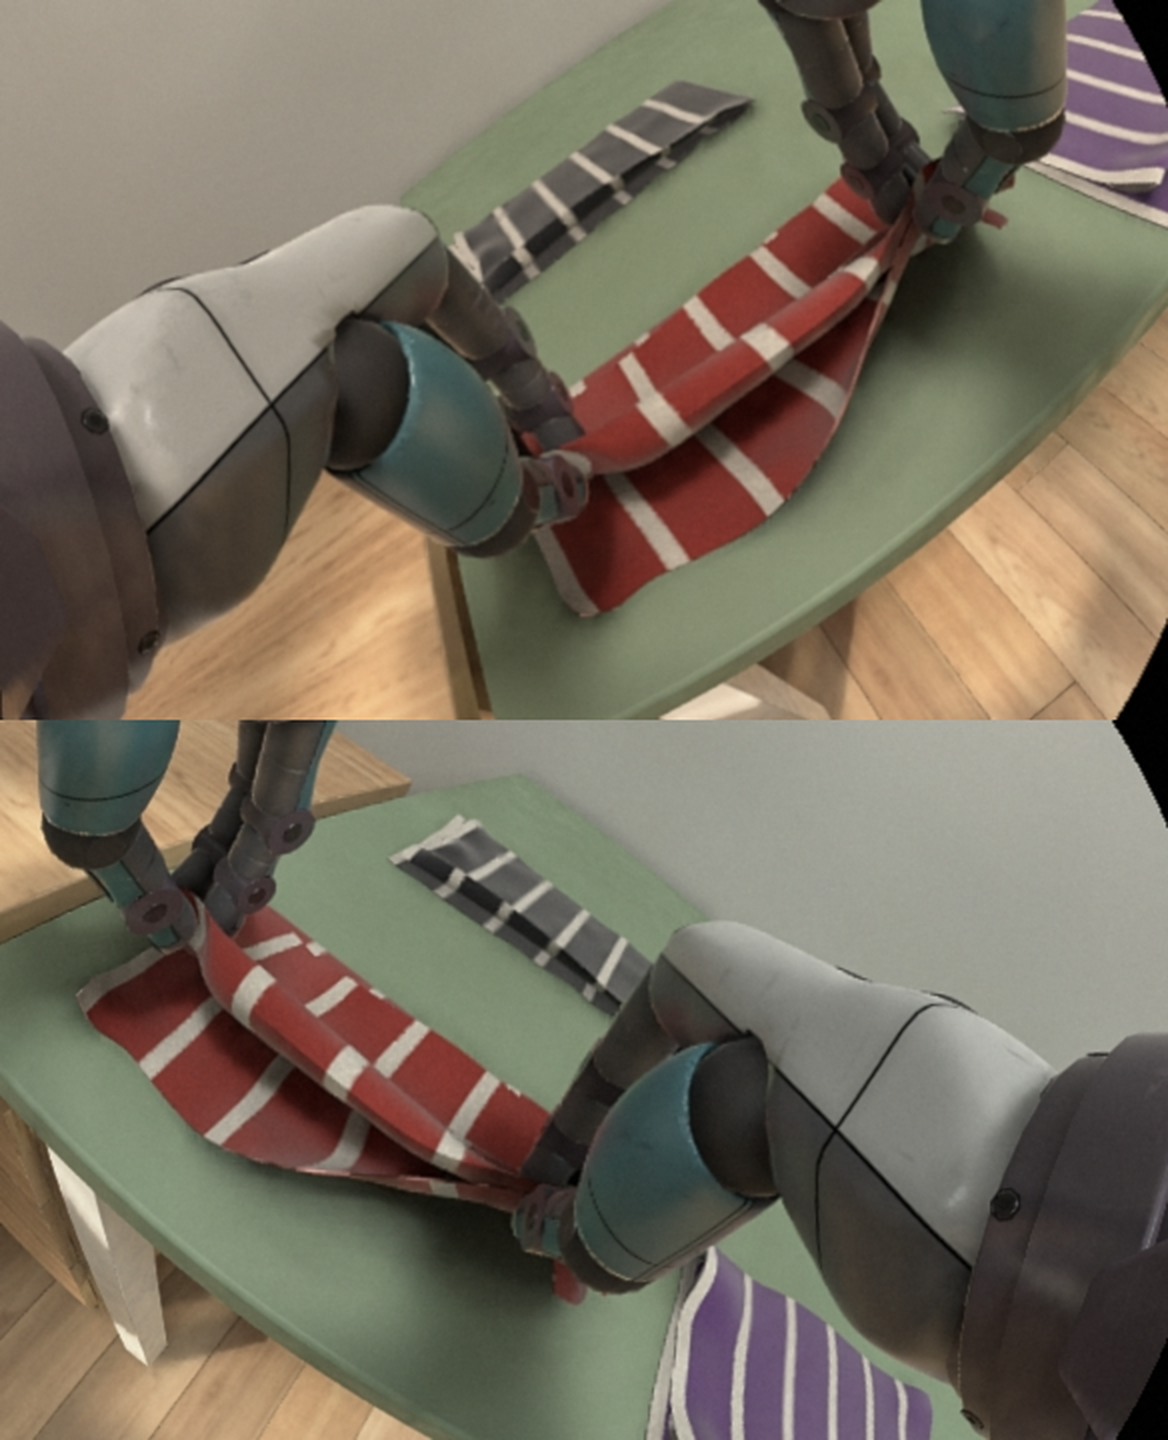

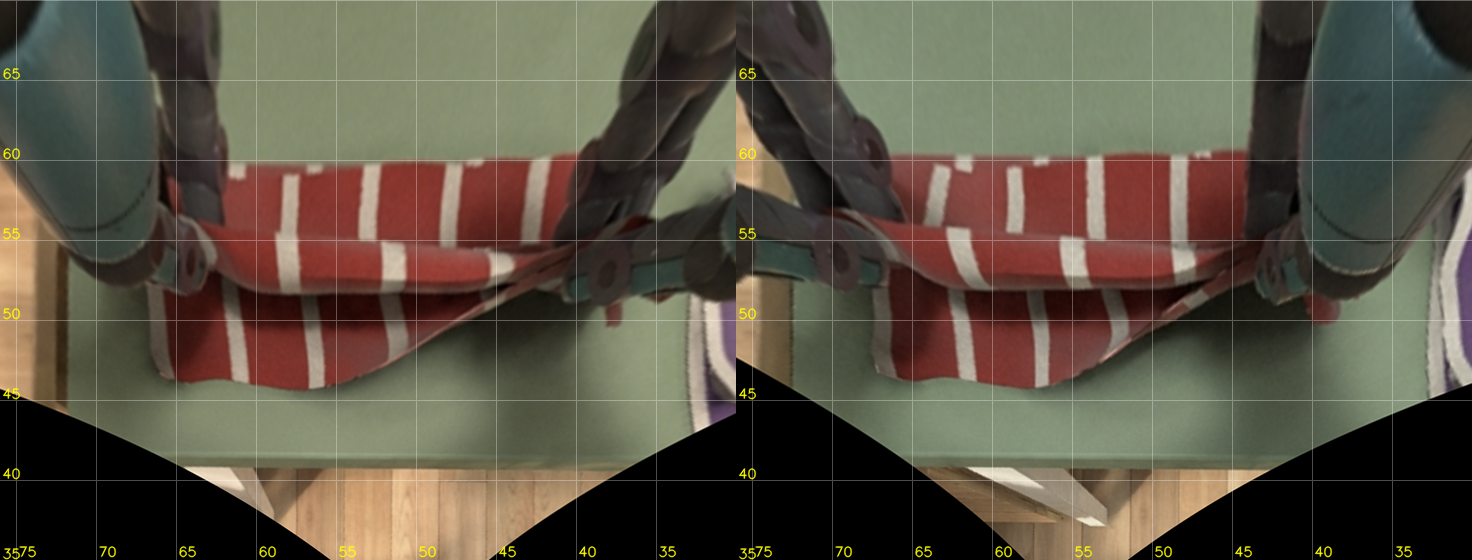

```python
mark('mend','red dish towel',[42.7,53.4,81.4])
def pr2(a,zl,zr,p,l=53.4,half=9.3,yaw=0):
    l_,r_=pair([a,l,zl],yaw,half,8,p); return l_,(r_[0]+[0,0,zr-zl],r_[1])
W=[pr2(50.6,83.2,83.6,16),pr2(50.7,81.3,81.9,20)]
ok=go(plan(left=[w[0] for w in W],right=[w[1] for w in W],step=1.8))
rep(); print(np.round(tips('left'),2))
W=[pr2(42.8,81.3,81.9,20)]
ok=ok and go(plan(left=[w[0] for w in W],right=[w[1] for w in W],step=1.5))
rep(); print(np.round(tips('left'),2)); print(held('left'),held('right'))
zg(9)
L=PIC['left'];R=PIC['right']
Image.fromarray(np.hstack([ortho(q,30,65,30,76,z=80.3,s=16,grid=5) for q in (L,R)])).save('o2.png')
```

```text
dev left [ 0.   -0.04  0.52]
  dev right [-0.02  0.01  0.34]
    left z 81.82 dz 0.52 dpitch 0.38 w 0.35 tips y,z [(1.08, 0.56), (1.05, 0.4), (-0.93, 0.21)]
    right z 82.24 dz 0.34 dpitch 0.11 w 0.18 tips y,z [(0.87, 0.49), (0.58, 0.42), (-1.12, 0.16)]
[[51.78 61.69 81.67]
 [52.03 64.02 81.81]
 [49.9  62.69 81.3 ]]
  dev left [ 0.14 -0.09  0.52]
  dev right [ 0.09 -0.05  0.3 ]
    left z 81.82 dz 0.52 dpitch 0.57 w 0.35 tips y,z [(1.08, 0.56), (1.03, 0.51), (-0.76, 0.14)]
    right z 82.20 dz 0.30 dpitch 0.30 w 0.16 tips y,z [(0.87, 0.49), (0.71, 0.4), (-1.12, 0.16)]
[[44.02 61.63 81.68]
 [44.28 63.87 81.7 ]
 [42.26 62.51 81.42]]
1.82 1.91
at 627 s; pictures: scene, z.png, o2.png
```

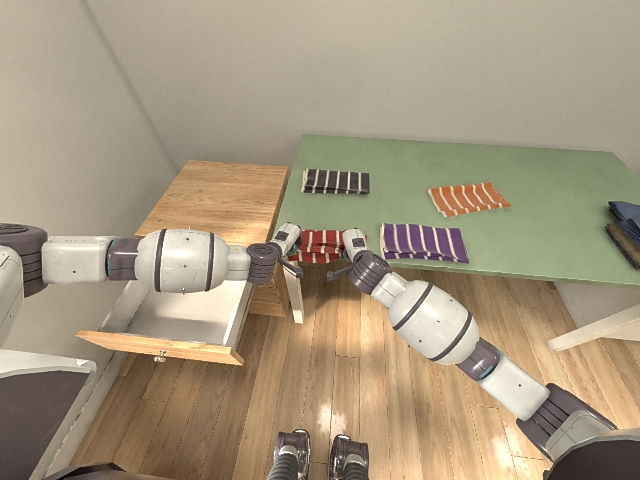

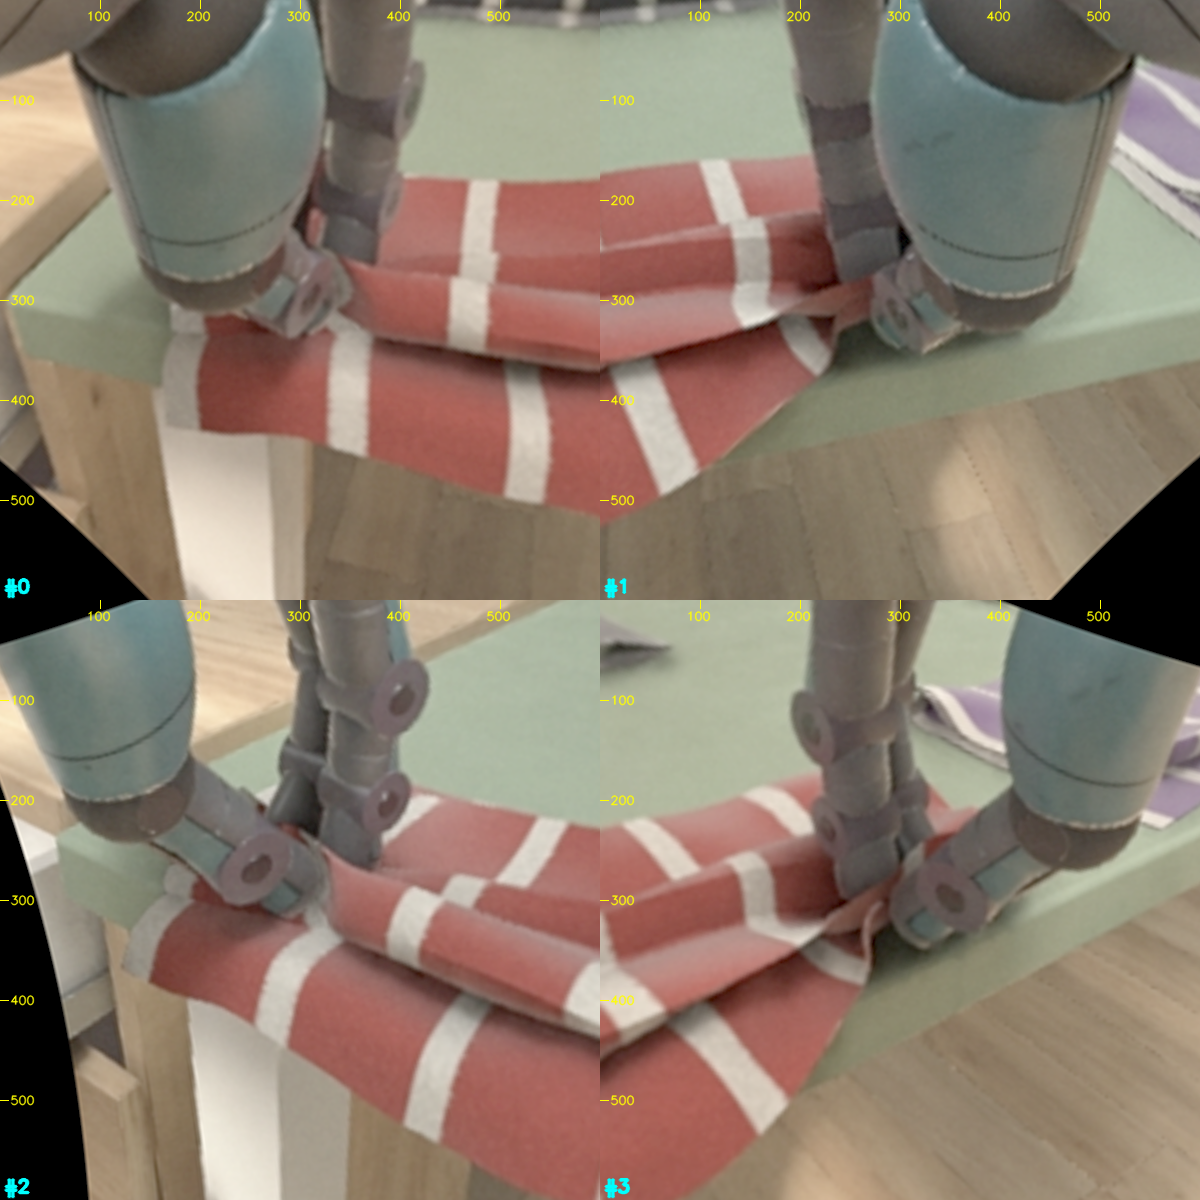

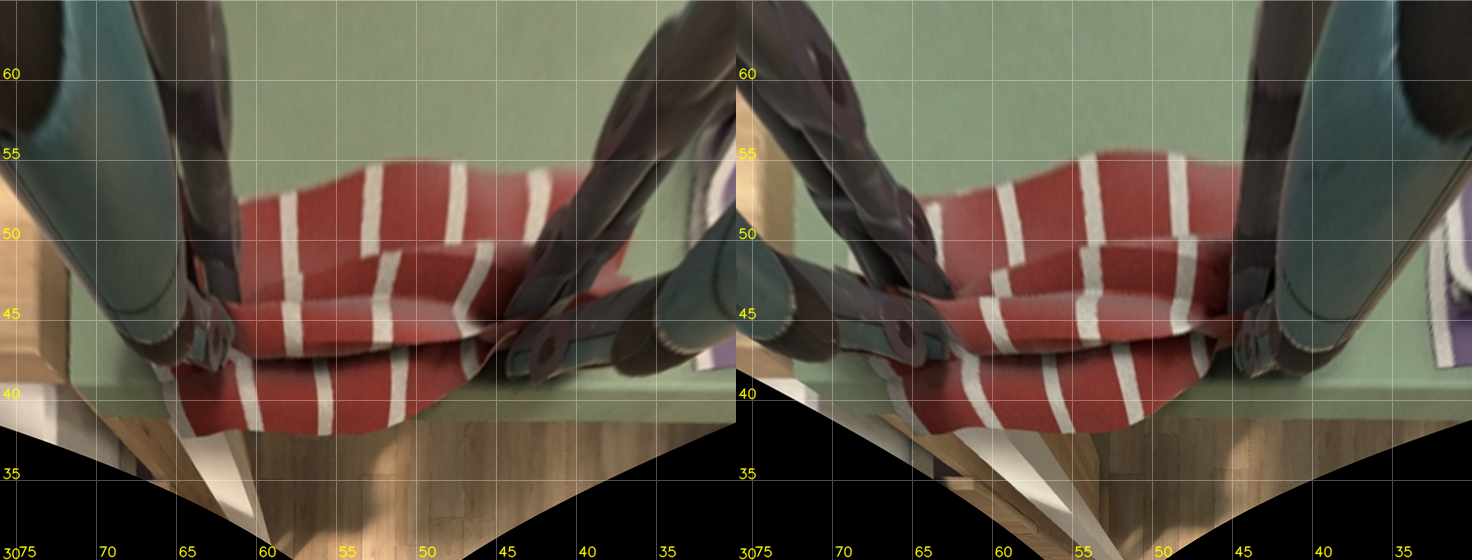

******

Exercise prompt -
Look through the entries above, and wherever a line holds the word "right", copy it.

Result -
ok=go(plan(left=[w[0] for w in W],right=[w[1] for w in W],step=1.8))
ok=ok and go(plan(left=[w[0] for w in W],right=[w[1] for w in W],step=1.5))
rep(); print(np.round(tips('left'),2)); print(held('left'),held('right'))
L=PIC['left'];R=PIC['right']
  dev right [-0.02  0.01  0.34]
    right z 82.24 dz 0.34 dpitch 0.11 w 0.18 tips y,z [(0.87, 0.49), (0.58, 0.42), (-1.12, 0.16)]
  dev right [ 0.09 -0.05  0.3 ]
    right z 82.20 dz 0.30 dpitch 0.30 w 0.16 tips y,z [(0.87, 0.49), (0.71, 0.4), (-1.12, 0.16)]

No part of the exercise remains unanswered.